Everyone knows what a mortgage is, but not everyone knows how a reverse mortgage works. A reverse mortgage is a loan taken against the equity of a home. It is a very specialized type of loan that is not the best fit for everyone. Reverse mortgages are reserved for homeowners that are 55 and older. The homeowner and lender will agree on an amount for the reverse mortgage, and this loan will have no monthly payments. The loan will be paid as a lump sum when the homeowner sells the home or passes away. Reverse mortgages are commonly reserved for homeowners hoping to supplement their retirement income because their largest asset is their home.

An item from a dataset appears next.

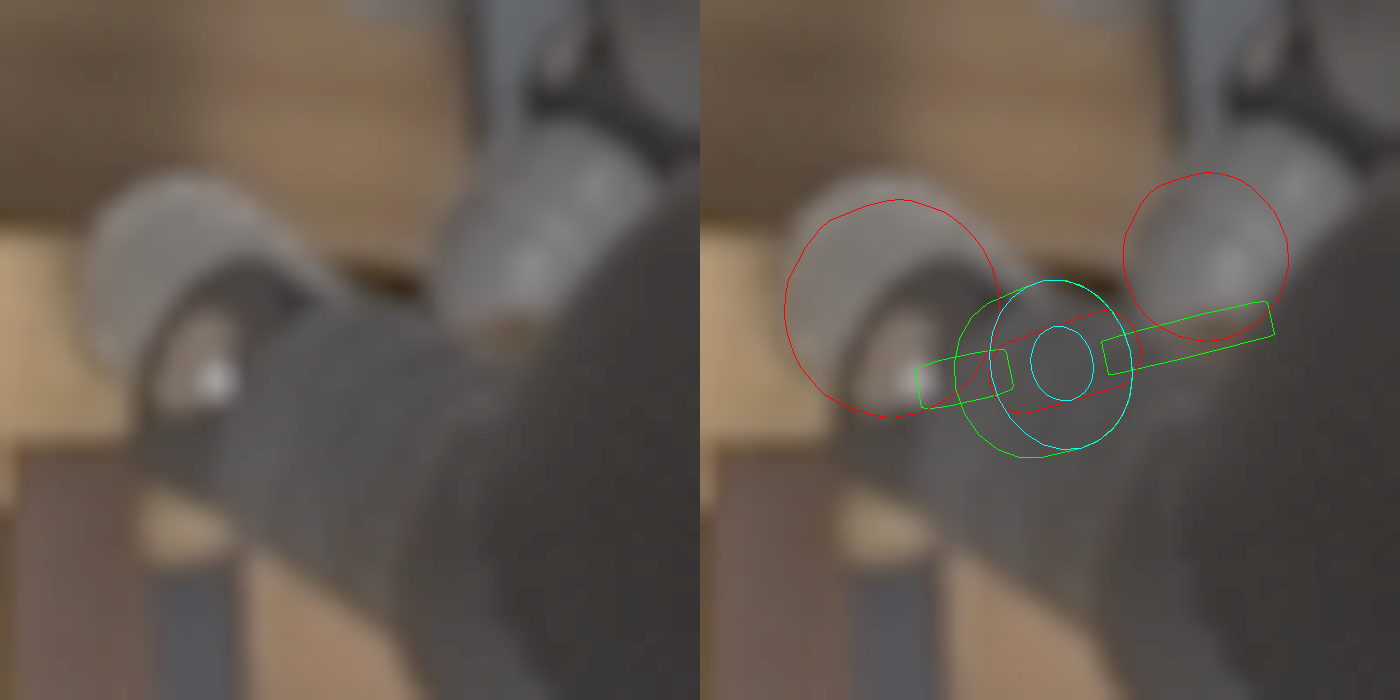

Should You Get a Reverse Mortgage?
As stated above, a reverse mortgage is built for a very specific group of people. Understanding what you are looking for, what getting a reverse mortgage means, and possibly exploring other loan options is a great way to determine if a reverse mortgage is right for you. Here are some helpful things to note about a reverse mortgage:
What Type of Loan Is It?
Reverse mortgages act like typical loans because the reverse mortgage also requires a lender. Most reverse mortgages are done through the Home Equity Conversion Mortgage (HECM), insured by the Federal Housing Administration. Many factors will go into how large of a loan you can be given but are predominantly affected by your age, home value, and how much equity you have in the home.
In 2022, the FHA raised the reverse mortgage limits to $970,800. This is the maximum a lender can estimate your home value as the national HUD HECM limit. There are rarely any reverse mortgages that high because reverse mortgages are generally less than 80% of a home’s value. To qualify for the maximum loan, you would have to be an ideal candidate with a home valued upwards of $1.028 million. Lenders will often offer a larger loan the older you are and if you have considerable equity in your home.
Reverse Mortgages are Reserved for a Primary Residence
Reverse mortgages can only be done on a primary residence. Reverse mortgages cannot be taken out on investment or vacation homes. This means that the homeowner must live more than six months out of the year at this home.
You Are Still Responsible for Other Home Fees
Taking a reverse mortgage out does not mean you are no longer responsible for your home. Fees associated with owning a home, such as a homeowner’s insurance and property tax, still need to be paid. If your lender believes you will run into financial issues in the future, they may take it upon themselves to reserve a part of the reverse mortgage for paying these fees.
There Are Options for Payments
You have options when it comes to receiving your payment. The four primary ways are:
Lump-Sum: Choosing this option means that you want to receive the payment upfront. You will receive slightly more than half of the sum when the loan is approved and the remainder in twelve months following the first payment. This method also allows for a fixed rate if you forgo the second half of the loan.
Tenure Payment: This option will provide you with monthly payments that have been agreed upon by you and your lender indefinitely. This type of plan generally ends when you leave home or pass away. It has an adjustable interest rate.
Term Payment: This option also has an adjustable interest rate, but payments are typically larger than the tenure payment. An agreed-upon amount of monthly payment AND time frame is discussed.
Credit line: This option is similar to a credit card, and you can draw on the loan as needed; and this method also uses an adjustable interest rate.
You also have the option to mix and match the above options.
High Age Requirement
Unlike most loans, a reverse mortgage has a high minimum age requirement. Up until 2021, homeowners had to be 62 to receive a reverse mortgage loan, and the age was recently changed to 55. Since reverse mortgage loans are reserved for older homeowners who would like to stay in their homes, it is not a viable loan option for younger people.
Should You Get a Reverse Mortgage?
The information above is far from sufficient to help you make this choice, but it can help you decide if you should consider it. Calling a lender or financial institution may be the best course of action if this article has piqued your interest.